Of course you need troops to execute a battle plan, but it is Kirby who is the general and it is Kirby who runs United. But he must do even more. He needs to show the way forward in the big things and the little things and ensure his employees have the tools they need to actually take care of customers. Setting people up for success and not failure is the foundation of a good leader. People cannot work without tools. Investing in the customer is investing in employees.
CONCLUSION
Kirby is facing the battle of his career. But he must do more than minimize the devastating impact of the pandemic on employees. He must move forward in a shrewd way that carefully balances employees, customers, and shareholders with a goal of creating an airline that will be even more resilient than before. Consistent customer service is the key to unlocking that goal.
You can read or listen to the entire interview here.
image: United Airlines
His main job is about money and taking care of his shekels.
@ Matthew — What @david said. Kirby is full of it.
LOL. Complete BS. Ask anybody that has flown on United more than once and you will know that “people” (customers, employees) are not on the list of what he cares about.
Look no further than MileagePlus and what Kirby has done to it. He had a great opportunity to do something that actually showed he cared about customers but he instead did the opposite. Bullsh*t talks, money walks…Kirby knows this.
edit: **Bullsh*t walks, money talks. — I should have let Kirby come on here and correct me on that one.
This guy is full of BS!!! If he really care about people he should give up his bonus and use that to keep a bunch of employees that would be let go. He only cares about his pocket.
He did give up his bonus and his salary…
BS!!! The guy is loaded on stock options and other incentives.
he did give up bonus and salary!
Right, that’s why the very first thing he tried to do was furlough the employees hours and slash full time to part time almost immediately after taking the money from the cares act.
God bless the IAM who put a stop to it along with various congressmen, senators and governors….
„Taking care of people“! Really? BS
He closed the foreign bases in NRT, HKG and FRA, with flight attendants who had a seniority of 20+ years and were ABOVE the furlough seniority line in the US. Those flight attendants were the backbone of the international travel routes of United. They were just laid off, separated from the company, not even with the right to get recalled like junior flight attendants in the US. A CEO with a 2-year United seniority, decides over careers and lives over 900 flight attendant who are with United almost 25+ years! What a shame, injustice and careless
What a load of BS! While he may -may- be the right person to lead United tight now since he’s a soulless bean counter and we are in a pandemic, the sum of his actions since joining United have been anathema to what he professes. He’s made things substantially worse for employees and customers but now he pretends that’s not the case? That shows that he absolutely cannot be trusted.

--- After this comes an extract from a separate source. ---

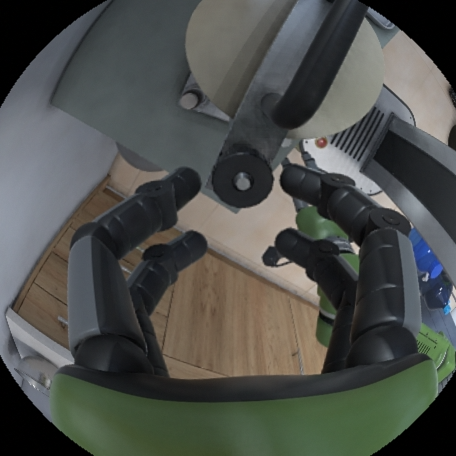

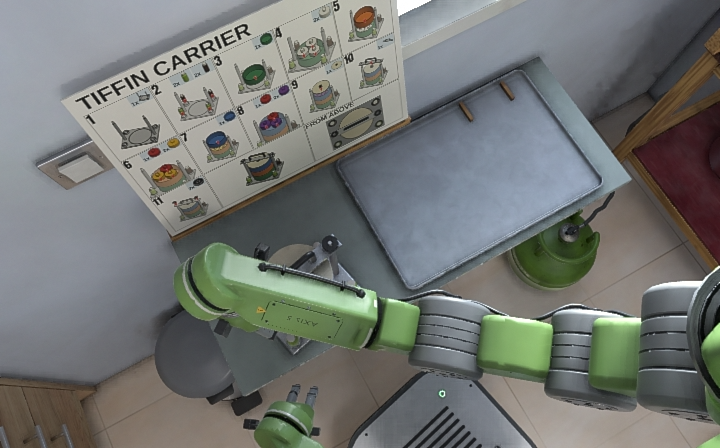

only time will tell whether he is/will be a good CEO, a great CEO, or a mediocre CEO. No matter what he does he can’t be worse than Jeffy. i’m just hoping to be around to make that judgement in the future.
Odious man ( par for the course for airline CEOs); he presents a variation on the ‘trust me, I’m human, I care about you more than my stockholders’ and asks us to accept it? Hah!
+1. The thing is that it wouldn’t be that bad if he simply admitted to being an odious man who only cares about the numbers. He’d still be an intensely unpleasant person but no one could complain about hypocrisy or lies and you’d know what to expect. Rather like the old Spirit CEO.
Uh, tell that to the thousands of Expressjet employees, flying as a United Express carrier, that now have no job.